UFFICIO NAZIONALE PER L'EDUCAZIONE, LA SCUOLA E L'UNIVERSITÀ
DELLA CONFERENZA EPISCOPALE ITALIANA

E un ragazzo italiano su 3 si dice «in ricerca di Dio»

Nella fascia 18-29 anni gli intervistati si dichiarano credenti per il 35% del totale e uno su due “cattolico”, anche se soltanto una minoranza va a Messa almeno una volta al mese
1 Marzo 2024

Come si colloca l’Italia dentro la ricerca «Footprints. Young People: Expectations, Ideals, Belief?». Con alcune conferme sulla secolarizzazione in atto, e qualche particolarità rispetto agli altri paesi coinvolti. Il dato più interessante è che l’Italia sia l’unico paese in cui alla domanda «Credi in Dio?» risponde in maniera consistente – ben il 32% - indicando l’opzione «Sono in ricerca».

A sottolineare questa particolarità è Cecilia Galatolo, dottoranda presso la Pontificia Università della Santa Croce e parte del team che ha partecipato alla ricerca.

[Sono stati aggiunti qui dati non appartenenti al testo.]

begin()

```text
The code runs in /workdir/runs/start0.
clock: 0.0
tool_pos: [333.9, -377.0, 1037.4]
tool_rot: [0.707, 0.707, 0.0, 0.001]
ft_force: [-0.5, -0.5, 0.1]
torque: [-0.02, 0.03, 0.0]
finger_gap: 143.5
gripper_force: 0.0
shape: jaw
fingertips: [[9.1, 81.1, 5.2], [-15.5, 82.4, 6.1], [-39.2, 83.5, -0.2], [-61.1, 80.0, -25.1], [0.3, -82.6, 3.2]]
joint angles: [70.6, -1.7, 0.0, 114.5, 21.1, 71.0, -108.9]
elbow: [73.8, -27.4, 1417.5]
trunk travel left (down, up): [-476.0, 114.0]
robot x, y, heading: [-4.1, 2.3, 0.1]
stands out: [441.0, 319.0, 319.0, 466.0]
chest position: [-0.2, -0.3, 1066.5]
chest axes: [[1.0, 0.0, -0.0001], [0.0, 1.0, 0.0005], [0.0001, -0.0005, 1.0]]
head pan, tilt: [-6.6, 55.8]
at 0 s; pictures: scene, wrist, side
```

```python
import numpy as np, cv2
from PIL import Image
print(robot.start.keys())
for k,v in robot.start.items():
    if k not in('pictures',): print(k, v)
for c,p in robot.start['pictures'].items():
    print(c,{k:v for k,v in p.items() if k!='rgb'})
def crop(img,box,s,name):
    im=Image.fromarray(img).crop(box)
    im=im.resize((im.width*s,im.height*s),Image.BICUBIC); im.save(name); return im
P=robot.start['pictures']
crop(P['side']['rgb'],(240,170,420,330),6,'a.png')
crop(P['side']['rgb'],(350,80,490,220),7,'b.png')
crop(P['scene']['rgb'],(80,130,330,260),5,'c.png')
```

Per la dottoressa Galatolo infatti «a livello nazionale la fede cattolica è molto radicata e tutti ricevono una infarinata di educazione religiosa, quindi in qualche modo anche tra coloro che lasciano si nota una sorta di “nostalgia”». La rottura tra giovani e parrocchia avviene proprio «tra gli 11 e i 14 anni, in cui ci si allontana pur conservando spesso un buon ricordo» ed è anche dovuto a questo – almeno in parte – quel dato relativo all’essere in «ricerca».

Anche perché l’Italia ha un’altra particolarità: per gli italiani o si è cattolici o si è non credenti. La maggior parte delle altre confessioni religiose vengono percepite come «estremiste». Se in Argentina o in Brasile le Chiese evangeliche sono considerate come una opzione in caso di uscita dal cattolicesimo, in Italia non si ha percezione di una «offerta» alternativa, per cui i giovani che lasciano la frequenza alla vita della Chiesa tendono a farsi un “dio” a propria misura, piuttosto che misurarsi con altre possibilità.

D’altro canto nella fascia 18-29 anni i giovani si dichiarano credenti per il 35% del totale degli intervistati e uno su due cattolico, anche se poi soltanto una minoranza va a Messa almeno una volta al mese. Un panorama apparentemente contraddittorio se si pensa che il 64% dei cattolici ritiene la Chiesa «una istituzione umana e divina che esiste per il bene dell’umanità» voluta da Dio. Ugualmente il 53% crede nella presenza reale di Cristo nell’Eucaristia, e percentuali analoghe sull’efficacia dei Sacramenti. Eppure solo il 6% dichiara di fermarsi a pregare davanti al Santissimo Sacramento. Una distanza tra il riconoscere il Magistero e vivere una relazione personale con il Signore. Quest’ultimo sempre più identificato in un maestro da ascoltare – seppur di origine divina per la maggioranza degli intervistati –, ma con cui si ha difficoltà a instaurare un rapporto di intimità. Tra coloro che smettono di andare alla Messa la maggior parte risponde «non la ritengo necessaria» o «la ritengo una formalità» pur continuando a definirsi cristiani e cattolici. Insomma perde peso la dimensione comunitaria della fede.